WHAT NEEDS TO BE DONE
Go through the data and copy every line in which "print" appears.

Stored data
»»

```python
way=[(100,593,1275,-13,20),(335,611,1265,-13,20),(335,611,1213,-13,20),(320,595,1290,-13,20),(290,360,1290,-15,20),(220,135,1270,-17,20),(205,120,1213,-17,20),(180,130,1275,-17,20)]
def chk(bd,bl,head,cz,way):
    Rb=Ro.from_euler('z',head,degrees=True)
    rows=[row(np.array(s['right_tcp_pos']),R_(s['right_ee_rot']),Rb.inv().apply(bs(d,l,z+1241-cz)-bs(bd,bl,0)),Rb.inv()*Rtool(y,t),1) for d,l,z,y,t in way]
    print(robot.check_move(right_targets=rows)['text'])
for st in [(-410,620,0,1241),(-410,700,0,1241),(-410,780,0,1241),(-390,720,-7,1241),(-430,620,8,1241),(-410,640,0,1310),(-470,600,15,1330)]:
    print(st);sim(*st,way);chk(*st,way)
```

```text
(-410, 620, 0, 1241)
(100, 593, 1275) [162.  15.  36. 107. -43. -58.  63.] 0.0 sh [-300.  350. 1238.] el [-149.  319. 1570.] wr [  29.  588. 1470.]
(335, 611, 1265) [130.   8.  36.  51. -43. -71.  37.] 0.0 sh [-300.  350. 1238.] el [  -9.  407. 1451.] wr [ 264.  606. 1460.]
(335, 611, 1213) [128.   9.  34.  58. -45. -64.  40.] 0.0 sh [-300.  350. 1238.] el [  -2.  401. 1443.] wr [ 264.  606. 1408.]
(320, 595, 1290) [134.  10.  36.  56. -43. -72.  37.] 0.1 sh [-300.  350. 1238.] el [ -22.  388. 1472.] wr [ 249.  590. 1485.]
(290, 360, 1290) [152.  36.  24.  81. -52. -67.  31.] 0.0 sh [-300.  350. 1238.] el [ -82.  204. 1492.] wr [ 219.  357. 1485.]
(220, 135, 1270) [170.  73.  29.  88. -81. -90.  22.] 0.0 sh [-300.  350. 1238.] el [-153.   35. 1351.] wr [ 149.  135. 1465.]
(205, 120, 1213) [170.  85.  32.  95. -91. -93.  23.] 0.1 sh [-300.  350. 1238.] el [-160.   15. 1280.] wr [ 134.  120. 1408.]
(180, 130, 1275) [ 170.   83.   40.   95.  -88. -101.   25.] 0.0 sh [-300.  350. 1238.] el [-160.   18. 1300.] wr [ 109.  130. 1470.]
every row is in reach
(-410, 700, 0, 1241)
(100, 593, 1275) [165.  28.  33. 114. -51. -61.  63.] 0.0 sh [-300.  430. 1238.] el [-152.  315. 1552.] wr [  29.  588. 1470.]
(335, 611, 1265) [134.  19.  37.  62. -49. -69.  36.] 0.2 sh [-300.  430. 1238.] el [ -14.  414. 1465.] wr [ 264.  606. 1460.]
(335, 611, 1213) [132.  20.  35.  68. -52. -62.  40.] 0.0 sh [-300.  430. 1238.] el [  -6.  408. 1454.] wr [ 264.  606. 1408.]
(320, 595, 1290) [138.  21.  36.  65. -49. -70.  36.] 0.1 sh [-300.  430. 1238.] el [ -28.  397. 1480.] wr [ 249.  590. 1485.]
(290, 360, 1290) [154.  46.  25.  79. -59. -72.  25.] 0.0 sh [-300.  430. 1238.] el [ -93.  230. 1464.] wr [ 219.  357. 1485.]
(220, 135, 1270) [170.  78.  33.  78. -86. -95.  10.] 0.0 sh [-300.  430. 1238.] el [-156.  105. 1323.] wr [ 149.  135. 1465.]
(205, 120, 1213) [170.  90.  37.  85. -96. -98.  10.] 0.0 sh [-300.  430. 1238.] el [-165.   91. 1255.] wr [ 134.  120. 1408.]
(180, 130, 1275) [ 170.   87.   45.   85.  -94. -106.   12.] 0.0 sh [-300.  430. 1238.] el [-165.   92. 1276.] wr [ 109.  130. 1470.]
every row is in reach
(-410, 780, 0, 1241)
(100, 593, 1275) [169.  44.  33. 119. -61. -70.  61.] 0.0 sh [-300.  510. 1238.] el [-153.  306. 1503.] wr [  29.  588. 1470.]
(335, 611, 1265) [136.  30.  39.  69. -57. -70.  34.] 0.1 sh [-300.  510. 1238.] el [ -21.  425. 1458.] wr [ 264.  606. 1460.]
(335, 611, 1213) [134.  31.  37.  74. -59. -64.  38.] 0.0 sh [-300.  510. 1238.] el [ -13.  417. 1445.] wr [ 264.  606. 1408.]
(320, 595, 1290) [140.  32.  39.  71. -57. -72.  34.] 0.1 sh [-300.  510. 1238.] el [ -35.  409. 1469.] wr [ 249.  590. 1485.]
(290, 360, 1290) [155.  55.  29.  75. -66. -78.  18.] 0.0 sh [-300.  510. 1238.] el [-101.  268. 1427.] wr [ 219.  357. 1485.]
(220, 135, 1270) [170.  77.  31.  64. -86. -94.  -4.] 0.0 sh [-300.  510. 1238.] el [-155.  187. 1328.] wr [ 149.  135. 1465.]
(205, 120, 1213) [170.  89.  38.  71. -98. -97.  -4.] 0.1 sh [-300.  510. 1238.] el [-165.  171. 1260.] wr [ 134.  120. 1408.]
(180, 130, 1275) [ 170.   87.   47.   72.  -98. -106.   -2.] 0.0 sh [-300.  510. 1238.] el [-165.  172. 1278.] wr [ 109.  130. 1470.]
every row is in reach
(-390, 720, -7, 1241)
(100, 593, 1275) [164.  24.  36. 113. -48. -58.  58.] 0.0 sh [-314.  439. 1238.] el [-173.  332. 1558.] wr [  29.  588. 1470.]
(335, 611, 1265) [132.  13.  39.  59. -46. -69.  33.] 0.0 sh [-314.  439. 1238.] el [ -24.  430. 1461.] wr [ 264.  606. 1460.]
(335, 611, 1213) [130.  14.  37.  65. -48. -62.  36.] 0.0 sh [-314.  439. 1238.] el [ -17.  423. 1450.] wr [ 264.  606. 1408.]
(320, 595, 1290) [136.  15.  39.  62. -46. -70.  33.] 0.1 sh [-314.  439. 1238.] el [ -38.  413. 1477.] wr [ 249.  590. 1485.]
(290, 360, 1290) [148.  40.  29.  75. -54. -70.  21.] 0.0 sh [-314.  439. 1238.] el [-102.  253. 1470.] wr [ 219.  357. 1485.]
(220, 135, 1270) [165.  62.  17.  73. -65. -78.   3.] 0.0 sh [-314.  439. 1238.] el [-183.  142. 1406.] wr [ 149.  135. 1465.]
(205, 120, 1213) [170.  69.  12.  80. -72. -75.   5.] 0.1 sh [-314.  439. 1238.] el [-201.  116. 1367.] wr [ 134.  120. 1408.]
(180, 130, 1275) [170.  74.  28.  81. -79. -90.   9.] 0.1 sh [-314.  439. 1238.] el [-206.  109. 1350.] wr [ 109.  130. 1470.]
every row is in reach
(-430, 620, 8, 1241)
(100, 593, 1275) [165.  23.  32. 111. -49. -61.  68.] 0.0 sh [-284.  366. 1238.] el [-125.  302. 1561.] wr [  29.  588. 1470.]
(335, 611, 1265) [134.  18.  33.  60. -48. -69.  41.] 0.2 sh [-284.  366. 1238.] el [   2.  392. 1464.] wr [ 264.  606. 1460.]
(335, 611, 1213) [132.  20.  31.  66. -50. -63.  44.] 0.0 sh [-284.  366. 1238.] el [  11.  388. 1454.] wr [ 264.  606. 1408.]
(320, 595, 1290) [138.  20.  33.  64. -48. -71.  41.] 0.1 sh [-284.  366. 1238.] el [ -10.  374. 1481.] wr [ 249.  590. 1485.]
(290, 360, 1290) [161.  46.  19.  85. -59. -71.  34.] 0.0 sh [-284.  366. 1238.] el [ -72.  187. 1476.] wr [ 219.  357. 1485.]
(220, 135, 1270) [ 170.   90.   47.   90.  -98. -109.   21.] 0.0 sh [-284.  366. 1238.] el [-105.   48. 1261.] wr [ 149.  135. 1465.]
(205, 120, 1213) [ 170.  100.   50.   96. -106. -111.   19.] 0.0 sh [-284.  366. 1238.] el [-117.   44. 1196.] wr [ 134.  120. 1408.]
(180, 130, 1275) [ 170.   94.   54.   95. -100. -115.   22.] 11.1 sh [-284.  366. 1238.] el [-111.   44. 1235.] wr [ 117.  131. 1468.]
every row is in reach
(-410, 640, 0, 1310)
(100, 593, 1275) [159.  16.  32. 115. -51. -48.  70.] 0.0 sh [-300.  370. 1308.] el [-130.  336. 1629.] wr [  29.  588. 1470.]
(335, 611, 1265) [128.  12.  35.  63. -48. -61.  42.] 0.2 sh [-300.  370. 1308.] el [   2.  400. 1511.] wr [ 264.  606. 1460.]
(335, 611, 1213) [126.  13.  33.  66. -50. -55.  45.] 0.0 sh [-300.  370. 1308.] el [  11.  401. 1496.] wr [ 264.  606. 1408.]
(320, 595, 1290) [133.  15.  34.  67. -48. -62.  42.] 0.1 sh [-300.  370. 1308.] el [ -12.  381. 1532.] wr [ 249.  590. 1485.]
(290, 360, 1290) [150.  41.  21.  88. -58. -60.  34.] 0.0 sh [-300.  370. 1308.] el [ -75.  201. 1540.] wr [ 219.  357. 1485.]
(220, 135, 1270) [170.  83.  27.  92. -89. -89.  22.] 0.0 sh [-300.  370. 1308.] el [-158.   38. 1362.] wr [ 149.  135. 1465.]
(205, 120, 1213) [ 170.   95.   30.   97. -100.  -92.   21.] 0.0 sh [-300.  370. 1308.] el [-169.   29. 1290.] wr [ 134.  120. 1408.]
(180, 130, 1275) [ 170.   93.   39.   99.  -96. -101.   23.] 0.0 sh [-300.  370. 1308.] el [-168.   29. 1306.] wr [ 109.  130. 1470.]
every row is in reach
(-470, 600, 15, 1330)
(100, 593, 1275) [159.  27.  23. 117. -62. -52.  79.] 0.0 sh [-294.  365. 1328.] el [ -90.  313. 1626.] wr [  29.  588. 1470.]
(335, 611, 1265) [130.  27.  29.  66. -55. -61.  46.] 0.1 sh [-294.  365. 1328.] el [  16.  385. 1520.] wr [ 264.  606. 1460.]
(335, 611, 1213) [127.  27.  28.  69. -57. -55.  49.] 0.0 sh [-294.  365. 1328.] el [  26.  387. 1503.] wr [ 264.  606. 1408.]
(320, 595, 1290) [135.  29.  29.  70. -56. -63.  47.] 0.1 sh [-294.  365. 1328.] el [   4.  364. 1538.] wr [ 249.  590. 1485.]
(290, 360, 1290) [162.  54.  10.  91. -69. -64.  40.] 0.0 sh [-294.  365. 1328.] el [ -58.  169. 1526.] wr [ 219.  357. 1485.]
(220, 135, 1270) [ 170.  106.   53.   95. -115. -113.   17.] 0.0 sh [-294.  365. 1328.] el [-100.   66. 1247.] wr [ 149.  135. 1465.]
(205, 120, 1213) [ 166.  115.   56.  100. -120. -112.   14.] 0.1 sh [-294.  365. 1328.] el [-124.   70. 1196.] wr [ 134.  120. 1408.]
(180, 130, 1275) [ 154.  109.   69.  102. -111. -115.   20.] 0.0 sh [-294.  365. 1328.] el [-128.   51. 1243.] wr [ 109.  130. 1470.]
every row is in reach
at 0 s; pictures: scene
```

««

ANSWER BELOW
    print(robot.check_move(right_targets=rows)['text'])
    print(st);sim(*st,way);chk(*st,way)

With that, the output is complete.